Font Size:  

Chapter 4

Giulia didn’t have much time to lose. She needed to begin perusing her uncle’s newspapers and search for a position so she might have a place to go once the injured man healed. Perhaps as a governess or companion. Or maybe she could find a position as a schoolteacher’s assistant close by.

Nearby would be ideal. She hadn’t money for travel anyway, and would like to remain in Devon, if she could manage it. For as many countries as she had visited, this was one area of the world she’d often dreamed of as she traveled from one place to the next. Her father’s stories hadn’t done the countryside justice; it was a far cry from the busy streets of London that she was used to—for they never left the metropolis during their brief stints in England.

Father would take her to all the ends of the earth, but he had staunchly refused to return to Halstead. To know the land and the people who raised her father was not a chance she would squander. She found herself grasping for any connection to him now.

Perhaps she could visit the shops and learn of a position that way. There had to be a village nearby. In fact, she knew there was. Gordley? Grandon? It started with a G, she remembered that much.

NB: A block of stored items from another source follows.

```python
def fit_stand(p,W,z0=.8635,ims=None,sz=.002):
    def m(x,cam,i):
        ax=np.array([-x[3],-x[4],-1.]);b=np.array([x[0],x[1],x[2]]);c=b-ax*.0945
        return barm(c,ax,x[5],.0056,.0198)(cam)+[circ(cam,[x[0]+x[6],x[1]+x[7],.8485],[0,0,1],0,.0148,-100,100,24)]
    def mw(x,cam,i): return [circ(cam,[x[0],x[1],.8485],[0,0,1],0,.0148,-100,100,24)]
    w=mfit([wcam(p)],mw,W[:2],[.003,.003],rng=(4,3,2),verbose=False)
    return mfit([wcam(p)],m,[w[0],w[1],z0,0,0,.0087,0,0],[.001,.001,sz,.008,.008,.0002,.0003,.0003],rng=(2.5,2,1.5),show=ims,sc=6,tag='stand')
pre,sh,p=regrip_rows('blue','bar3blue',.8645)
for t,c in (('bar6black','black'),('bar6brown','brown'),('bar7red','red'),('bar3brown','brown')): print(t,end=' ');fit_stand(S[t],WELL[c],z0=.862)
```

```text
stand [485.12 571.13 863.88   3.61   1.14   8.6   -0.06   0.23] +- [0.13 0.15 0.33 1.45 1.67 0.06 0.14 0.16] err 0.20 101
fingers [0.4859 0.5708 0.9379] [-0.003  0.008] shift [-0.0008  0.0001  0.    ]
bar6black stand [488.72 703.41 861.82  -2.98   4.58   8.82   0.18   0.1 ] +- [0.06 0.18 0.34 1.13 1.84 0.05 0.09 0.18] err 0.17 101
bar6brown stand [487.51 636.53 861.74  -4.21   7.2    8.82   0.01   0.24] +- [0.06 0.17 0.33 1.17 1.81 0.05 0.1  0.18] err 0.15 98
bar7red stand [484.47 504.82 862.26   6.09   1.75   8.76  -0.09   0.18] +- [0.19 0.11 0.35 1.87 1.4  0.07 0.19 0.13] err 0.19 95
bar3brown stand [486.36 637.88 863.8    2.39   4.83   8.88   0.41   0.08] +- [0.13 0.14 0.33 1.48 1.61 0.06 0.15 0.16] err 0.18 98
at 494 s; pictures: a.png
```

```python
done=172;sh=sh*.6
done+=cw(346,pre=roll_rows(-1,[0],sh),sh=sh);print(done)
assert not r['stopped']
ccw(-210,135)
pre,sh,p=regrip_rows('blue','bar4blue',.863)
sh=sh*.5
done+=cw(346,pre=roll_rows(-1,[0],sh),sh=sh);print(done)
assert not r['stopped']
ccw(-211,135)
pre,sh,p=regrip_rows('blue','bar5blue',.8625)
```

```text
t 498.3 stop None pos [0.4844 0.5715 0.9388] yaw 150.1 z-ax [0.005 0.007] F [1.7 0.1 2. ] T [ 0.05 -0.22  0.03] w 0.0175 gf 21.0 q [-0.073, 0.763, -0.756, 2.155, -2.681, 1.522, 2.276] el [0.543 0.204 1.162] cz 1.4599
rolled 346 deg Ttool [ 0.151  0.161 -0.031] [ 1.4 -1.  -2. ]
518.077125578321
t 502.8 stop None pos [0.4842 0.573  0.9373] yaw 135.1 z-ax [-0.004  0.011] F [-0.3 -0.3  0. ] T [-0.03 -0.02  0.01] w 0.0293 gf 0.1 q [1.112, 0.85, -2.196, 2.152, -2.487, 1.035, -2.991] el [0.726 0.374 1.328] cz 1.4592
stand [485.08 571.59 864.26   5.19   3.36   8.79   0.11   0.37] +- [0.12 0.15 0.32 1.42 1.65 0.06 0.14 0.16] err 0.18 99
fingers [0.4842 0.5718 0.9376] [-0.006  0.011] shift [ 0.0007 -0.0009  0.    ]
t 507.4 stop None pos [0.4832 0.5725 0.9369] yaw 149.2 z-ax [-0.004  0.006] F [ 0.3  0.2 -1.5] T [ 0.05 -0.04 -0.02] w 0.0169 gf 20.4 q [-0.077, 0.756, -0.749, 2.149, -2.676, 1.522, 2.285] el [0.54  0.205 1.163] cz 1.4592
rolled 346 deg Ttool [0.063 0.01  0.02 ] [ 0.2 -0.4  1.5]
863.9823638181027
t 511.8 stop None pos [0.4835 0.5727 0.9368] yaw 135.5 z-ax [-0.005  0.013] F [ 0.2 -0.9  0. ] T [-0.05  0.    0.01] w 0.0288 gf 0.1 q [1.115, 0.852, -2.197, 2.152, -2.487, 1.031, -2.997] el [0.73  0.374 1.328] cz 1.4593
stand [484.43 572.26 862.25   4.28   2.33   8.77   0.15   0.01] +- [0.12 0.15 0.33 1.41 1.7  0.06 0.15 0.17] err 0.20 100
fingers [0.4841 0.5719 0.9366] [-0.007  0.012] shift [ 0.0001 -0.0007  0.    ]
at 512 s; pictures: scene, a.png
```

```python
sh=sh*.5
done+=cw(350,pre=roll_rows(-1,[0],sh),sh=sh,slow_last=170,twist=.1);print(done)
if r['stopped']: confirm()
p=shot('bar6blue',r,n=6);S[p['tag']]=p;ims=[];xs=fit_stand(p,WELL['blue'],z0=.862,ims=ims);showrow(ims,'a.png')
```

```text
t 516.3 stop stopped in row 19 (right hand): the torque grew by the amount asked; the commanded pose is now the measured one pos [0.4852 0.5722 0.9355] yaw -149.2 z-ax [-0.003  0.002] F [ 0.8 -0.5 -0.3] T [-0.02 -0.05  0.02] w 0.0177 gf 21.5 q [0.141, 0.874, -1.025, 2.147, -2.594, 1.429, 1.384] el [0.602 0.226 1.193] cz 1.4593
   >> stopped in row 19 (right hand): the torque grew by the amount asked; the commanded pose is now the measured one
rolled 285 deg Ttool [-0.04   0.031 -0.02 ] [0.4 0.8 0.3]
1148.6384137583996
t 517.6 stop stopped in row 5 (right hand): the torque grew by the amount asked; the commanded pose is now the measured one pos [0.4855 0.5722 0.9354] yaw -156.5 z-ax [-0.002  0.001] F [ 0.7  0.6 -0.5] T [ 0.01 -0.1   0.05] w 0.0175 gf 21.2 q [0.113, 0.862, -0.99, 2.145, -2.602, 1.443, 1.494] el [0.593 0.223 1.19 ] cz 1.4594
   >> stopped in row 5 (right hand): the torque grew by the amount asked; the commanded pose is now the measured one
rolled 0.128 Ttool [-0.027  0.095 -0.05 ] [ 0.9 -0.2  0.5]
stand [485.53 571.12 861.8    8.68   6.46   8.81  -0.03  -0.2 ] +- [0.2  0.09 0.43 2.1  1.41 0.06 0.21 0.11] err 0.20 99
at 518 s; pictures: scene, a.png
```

Giulia climbed the grand staircase and halted on the landing, where it split in two. The castle was quiet. She tipped her head back, tracing the gray stone walls that rose on either side of her and met at the top far above. It was a sturdy house, prestigious enough for an earl. And yet, somehow the dignity and grandeur made the castle feel all the more lonely in its silence.

Drawing in a steadying breath, Giulia imagined her father as a boy, running up and down these very stairs. He should have been with her now. He should have been the person to show Giulia her ancestor’s home. But the earl and his anger had forbidden it while Patrick Pepper was alive, and now it was too late.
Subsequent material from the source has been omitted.